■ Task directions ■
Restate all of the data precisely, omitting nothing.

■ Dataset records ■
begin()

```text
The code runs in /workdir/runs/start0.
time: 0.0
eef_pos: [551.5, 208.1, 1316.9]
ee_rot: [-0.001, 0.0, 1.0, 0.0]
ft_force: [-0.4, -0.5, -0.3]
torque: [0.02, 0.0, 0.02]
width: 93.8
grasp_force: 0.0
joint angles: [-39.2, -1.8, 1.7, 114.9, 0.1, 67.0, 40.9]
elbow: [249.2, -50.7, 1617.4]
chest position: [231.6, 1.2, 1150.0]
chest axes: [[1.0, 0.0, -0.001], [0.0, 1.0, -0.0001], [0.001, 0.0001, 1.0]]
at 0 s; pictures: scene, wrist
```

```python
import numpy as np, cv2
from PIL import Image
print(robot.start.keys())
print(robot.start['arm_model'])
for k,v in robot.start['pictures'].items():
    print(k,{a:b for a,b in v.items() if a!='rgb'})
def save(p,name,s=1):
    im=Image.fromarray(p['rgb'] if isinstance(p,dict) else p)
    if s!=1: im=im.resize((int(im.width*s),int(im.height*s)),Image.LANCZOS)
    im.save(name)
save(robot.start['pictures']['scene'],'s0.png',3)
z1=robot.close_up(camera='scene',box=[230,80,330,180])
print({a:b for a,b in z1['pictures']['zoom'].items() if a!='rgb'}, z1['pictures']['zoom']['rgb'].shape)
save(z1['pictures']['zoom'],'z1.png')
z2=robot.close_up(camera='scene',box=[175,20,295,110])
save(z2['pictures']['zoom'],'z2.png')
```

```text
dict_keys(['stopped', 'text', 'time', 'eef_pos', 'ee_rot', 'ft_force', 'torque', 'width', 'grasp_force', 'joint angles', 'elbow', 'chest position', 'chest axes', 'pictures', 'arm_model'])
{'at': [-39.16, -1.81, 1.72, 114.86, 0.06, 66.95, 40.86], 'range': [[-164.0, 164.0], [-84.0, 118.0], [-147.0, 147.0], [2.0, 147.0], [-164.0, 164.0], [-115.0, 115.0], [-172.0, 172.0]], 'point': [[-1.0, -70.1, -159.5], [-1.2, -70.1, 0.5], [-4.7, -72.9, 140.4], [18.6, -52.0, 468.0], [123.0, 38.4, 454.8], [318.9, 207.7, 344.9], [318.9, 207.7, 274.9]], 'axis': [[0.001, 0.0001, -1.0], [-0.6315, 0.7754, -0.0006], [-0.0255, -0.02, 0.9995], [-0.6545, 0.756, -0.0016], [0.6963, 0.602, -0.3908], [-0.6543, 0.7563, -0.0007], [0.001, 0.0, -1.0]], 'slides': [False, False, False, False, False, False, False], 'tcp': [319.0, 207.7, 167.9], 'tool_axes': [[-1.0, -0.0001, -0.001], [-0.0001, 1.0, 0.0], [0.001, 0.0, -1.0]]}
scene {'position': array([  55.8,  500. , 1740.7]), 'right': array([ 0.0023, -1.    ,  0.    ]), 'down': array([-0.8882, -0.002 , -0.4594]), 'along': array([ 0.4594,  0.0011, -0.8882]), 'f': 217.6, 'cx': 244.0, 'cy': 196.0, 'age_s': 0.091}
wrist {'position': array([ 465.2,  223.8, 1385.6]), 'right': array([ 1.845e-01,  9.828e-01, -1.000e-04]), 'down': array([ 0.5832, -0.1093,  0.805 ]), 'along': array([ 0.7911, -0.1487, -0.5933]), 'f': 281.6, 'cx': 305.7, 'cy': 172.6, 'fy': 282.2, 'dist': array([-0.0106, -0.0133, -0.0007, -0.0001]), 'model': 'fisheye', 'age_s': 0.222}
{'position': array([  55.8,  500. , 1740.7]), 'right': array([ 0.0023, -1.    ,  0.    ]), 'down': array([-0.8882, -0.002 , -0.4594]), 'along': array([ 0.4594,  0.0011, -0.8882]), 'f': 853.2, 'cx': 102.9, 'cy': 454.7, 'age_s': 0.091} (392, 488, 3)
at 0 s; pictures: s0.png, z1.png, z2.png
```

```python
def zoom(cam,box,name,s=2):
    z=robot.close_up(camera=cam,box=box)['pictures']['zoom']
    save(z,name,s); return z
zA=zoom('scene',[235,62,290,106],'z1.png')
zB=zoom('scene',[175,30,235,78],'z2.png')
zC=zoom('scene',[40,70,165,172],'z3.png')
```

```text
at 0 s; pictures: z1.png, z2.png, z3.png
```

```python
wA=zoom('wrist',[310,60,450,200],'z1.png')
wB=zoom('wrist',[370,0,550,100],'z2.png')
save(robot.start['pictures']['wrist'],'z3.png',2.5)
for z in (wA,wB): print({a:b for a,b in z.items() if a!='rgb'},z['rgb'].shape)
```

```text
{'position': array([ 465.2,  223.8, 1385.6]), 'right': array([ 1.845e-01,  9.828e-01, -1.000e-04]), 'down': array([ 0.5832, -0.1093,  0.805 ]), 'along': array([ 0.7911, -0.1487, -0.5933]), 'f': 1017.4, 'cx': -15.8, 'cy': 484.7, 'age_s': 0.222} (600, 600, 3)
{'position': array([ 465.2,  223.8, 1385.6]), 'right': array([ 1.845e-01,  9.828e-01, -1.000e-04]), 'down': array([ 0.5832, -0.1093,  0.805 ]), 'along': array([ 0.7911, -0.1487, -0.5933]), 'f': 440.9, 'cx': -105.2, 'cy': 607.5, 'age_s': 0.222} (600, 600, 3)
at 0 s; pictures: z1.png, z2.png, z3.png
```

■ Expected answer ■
begin()

```text
The code runs in /workdir/runs/start0.
time: 0.0
eef_pos: [551.5, 208.1, 1316.9]
ee_rot: [-0.001, 0.0, 1.0, 0.0]
ft_force: [-0.4, -0.5, -0.3]
torque: [0.02, 0.0, 0.02]
width: 93.8
grasp_force: 0.0
joint angles: [-39.2, -1.8, 1.7, 114.9, 0.1, 67.0, 40.9]
elbow: [249.2, -50.7, 1617.4]
chest position: [231.6, 1.2, 1150.0]
chest axes: [[1.0, 0.0, -0.001], [0.0, 1.0, -0.0001], [0.001, 0.0001, 1.0]]
at 0 s; pictures: scene, wrist
```

```python
import numpy as np, cv2
from PIL import Image
print(robot.start.keys())
print(robot.start['arm_model'])
for k,v in robot.start['pictures'].items():
    print(k,{a:b for a,b in v.items() if a!='rgb'})
def save(p,name,s=1):
    im=Image.fromarray(p['rgb'] if isinstance(p,dict) else p)
    if s!=1: im=im.resize((int(im.width*s),int(im.height*s)),Image.LANCZOS)
    im.save(name)
save(robot.start['pictures']['scene'],'s0.png',3)
z1=robot.close_up(camera='scene',box=[230,80,330,180])
print({a:b for a,b in z1['pictures']['zoom'].items() if a!='rgb'}, z1['pictures']['zoom']['rgb'].shape)
save(z1['pictures']['zoom'],'z1.png')
z2=robot.close_up(camera='scene',box=[175,20,295,110])
save(z2['pictures']['zoom'],'z2.png')
```

```text
dict_keys(['stopped', 'text', 'time', 'eef_pos', 'ee_rot', 'ft_force', 'torque', 'width', 'grasp_force', 'joint angles', 'elbow', 'chest position', 'chest axes', 'pictures', 'arm_model'])
{'at': [-39.16, -1.81, 1.72, 114.86, 0.06, 66.95, 40.86], 'range': [[-164.0, 164.0], [-84.0, 118.0], [-147.0, 147.0], [2.0, 147.0], [-164.0, 164.0], [-115.0, 115.0], [-172.0, 172.0]], 'point': [[-1.0, -70.1, -159.5], [-1.2, -70.1, 0.5], [-4.7, -72.9, 140.4], [18.6, -52.0, 468.0], [123.0, 38.4, 454.8], [318.9, 207.7, 344.9], [318.9, 207.7, 274.9]], 'axis': [[0.001, 0.0001, -1.0], [-0.6315, 0.7754, -0.0006], [-0.0255, -0.02, 0.9995], [-0.6545, 0.756, -0.0016], [0.6963, 0.602, -0.3908], [-0.6543, 0.7563, -0.0007], [0.001, 0.0, -1.0]], 'slides': [False, False, False, False, False, False, False], 'tcp': [319.0, 207.7, 167.9], 'tool_axes': [[-1.0, -0.0001, -0.001], [-0.0001, 1.0, 0.0], [0.001, 0.0, -1.0]]}
scene {'position': array([  55.8,  500. , 1740.7]), 'right': array([ 0.0023, -1.    ,  0.    ]), 'down': array([-0.8882, -0.002 , -0.4594]), 'along': array([ 0.4594,  0.0011, -0.8882]), 'f': 217.6, 'cx': 244.0, 'cy': 196.0, 'age_s': 0.091}
wrist {'position': array([ 465.2,  223.8, 1385.6]), 'right': array([ 1.845e-01,  9.828e-01, -1.000e-04]), 'down': array([ 0.5832, -0.1093,  0.805 ]), 'along': array([ 0.7911, -0.1487, -0.5933]), 'f': 281.6, 'cx': 305.7, 'cy': 172.6, 'fy': 282.2, 'dist': array([-0.0106, -0.0133, -0.0007, -0.0001]), 'model': 'fisheye', 'age_s': 0.222}
{'position': array([  55.8,  500. , 1740.7]), 'right': array([ 0.0023, -1.    ,  0.    ]), 'down': array([-0.8882, -0.002 , -0.4594]), 'along': array([ 0.4594,  0.0011, -0.8882]), 'f': 853.2, 'cx': 102.9, 'cy': 454.7, 'age_s': 0.091} (392, 488, 3)
at 0 s; pictures: s0.png, z1.png, z2.png
```

```python
def zoom(cam,box,name,s=2):
    z=robot.close_up(camera=cam,box=box)['pictures']['zoom']
    save(z,name,s); return z
zA=zoom('scene',[235,62,290,106],'z1.png')
zB=zoom('scene',[175,30,235,78],'z2.png')
zC=zoom('scene',[40,70,165,172],'z3.png')
```

```text
at 0 s; pictures: z1.png, z2.png, z3.png
```

```python
wA=zoom('wrist',[310,60,450,200],'z1.png')
wB=zoom('wrist',[370,0,550,100],'z2.png')
save(robot.start['pictures']['wrist'],'z3.png',2.5)
for z in (wA,wB): print({a:b for a,b in z.items() if a!='rgb'},z['rgb'].shape)
```

```text
{'position': array([ 465.2,  223.8, 1385.6]), 'right': array([ 1.845e-01,  9.828e-01, -1.000e-04]), 'down': array([ 0.5832, -0.1093,  0.805 ]), 'along': array([ 0.7911, -0.1487, -0.5933]), 'f': 1017.4, 'cx': -15.8, 'cy': 484.7, 'age_s': 0.222} (600, 600, 3)
{'position': array([ 465.2,  223.8, 1385.6]), 'right': array([ 1.845e-01,  9.828e-01, -1.000e-04]), 'down': array([ 0.5832, -0.1093,  0.805 ]), 'along': array([ 0.7911, -0.1487, -0.5933]), 'f': 440.9, 'cx': -105.2, 'cy': 607.5, 'age_s': 0.222} (600, 600, 3)
at 0 s; pictures: z1.png, z2.png, z3.png
```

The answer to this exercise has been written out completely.